By ZHONG NAN (China Daily) Updated: 2013-08-04 23:59

French industrial gas producer plans more investments in China to cash in on growth

Air Liquide Group, the world's largest industrial gas producer by revenue, has launched the second phase of its investment program, called Tengfei II, in China this year. The program caters to the country's growing demand for oxygen, nitrogen, hydrogen and other gases.

The French company started the first phase of its investment program, Tengfei I, in 2007. The program has planned an investment of $398 million and employment of more than 500 new employees every year. Currently, the company has 4,000 employees operating 64 plants in 16 provinces.

Remi Charachon, president of Air Liquide (China) Holding Co Ltd, says Tengfei II will run until 2020 and the French company will continue strong investment and maintain good profitability in China, especially in its west and northwest regions.

The new investment will be spent on expanding Air Liquide's manufacturing facilities, on-site production, technology research, medical gas supply network and Chinese companies' outsourcing production of non-core products.

Industrial gases and related technologies are indispensable to a wide range of industries. They can be applied in healthcare, such as medical oxygen and anesthetic gas, clean energy, high-tech industries such as advanced coal gasification, metallurgy, chemicals, petrochemicals, automotives, food and pharmaceuticals, which are among China's top development priorities.

"China's policies to cut greenhouse gas emissions and improve energy efficiency have offered industrial gas makers great opportunities to maintain a fast growth rate in the world's second-largest economy," says Charachon, who became Air Liquide's China head in 2004 and is also chairman of Singapore-based Asia Industrial Gas Association for China.

In the past two decades, China's inexpensive labor force and resources have assisted the boom in its manufacturing sector, which has had the unfortunate side effects of low profit, heavy pollution and increased energy consumption.

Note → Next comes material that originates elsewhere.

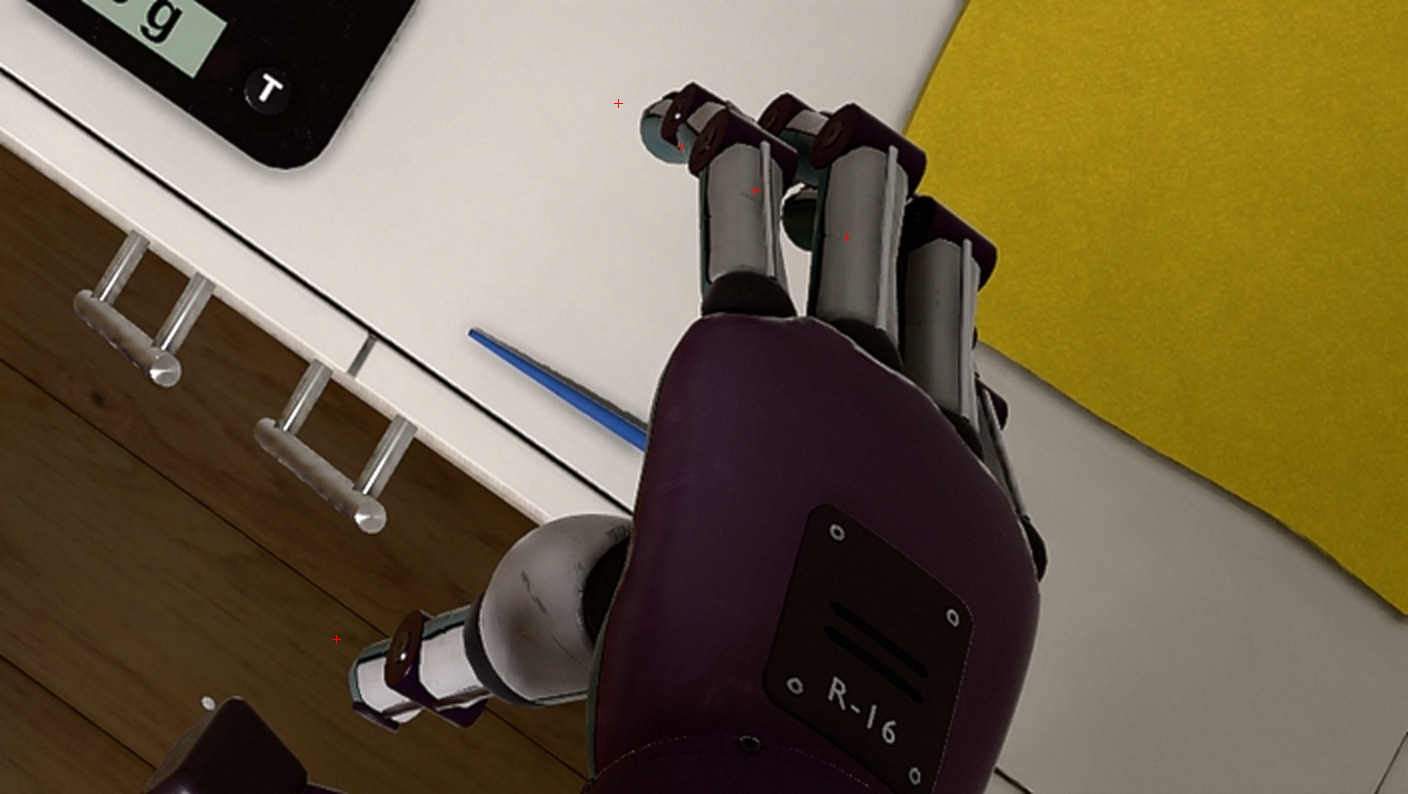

Realizing that these outcomes will slow its economic growth, the Chinese government has pledged that it will cut carbon emissions for each unit of GDP by 17 percent by 2015 from 2010 levels.

China's coal-fired power plants, petrochemicals companies and steel and cement producers have all scrambled to reduce emissions to prevent having their bank loans stopped or operating licenses revoked by the government.

Charachon says under such circumstances China is seeking high-standard technologies to produce gasoline with lower sulfur, a process that needs hydrogen.

"There are huge projects linked to energy, for instance transforming coal into gasoline or synthetic natural gas requiring a huge quantity of oxygen and also some other technologies."

The 51-year-old says the emerging trend of outsourcing non-core products to big companies has also brought opportunities to Air Liquide to expand into new regions.

It recently formed a joint venture with Maoming Petrochemical, a subsidiary of China Petroleum & Chemical Corp in Guangdong, to build an air separation unit with a capacity of 3,000 tons of oxygen daily to provide gases for the coal-to-hydrogen project of its existing refinery.

Sun Fuquan, a researcher at the Chinese Academy of Science and Technology for Development in Beijing, says demand for industrial gases will continue to surge over the next decade because of the rapid development of China's healthcare, electronics, photovoltaic, engineering, environmental and urbanization-related industries.